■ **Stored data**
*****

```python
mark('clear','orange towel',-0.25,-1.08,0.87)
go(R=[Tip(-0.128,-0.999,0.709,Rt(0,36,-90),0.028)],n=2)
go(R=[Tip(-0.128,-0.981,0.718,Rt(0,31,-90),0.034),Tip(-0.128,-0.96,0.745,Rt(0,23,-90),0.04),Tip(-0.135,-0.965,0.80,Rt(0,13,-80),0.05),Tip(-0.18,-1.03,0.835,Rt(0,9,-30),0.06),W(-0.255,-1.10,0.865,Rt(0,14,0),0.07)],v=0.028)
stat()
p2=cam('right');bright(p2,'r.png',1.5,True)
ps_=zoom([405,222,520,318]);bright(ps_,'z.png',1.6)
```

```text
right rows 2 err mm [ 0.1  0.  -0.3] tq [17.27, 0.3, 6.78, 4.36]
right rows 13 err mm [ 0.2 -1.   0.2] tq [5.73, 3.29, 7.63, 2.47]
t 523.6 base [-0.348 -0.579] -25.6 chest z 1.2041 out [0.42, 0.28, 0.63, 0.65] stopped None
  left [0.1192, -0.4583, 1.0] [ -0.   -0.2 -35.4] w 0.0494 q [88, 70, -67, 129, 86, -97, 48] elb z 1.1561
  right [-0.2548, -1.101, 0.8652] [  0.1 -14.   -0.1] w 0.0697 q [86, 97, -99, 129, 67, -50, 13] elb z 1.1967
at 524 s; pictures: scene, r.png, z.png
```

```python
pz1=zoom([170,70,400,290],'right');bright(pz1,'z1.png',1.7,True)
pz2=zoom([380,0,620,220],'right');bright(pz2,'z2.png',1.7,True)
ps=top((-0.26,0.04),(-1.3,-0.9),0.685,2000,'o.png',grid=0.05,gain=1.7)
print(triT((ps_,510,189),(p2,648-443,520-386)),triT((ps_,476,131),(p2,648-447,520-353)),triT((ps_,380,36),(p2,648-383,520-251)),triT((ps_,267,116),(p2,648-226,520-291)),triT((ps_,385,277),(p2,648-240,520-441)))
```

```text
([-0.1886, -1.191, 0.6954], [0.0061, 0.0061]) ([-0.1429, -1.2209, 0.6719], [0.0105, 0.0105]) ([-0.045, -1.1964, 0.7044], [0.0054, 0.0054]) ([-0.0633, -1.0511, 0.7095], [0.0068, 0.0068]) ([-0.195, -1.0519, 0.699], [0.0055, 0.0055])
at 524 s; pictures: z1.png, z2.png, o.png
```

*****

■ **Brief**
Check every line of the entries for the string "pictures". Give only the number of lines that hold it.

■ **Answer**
2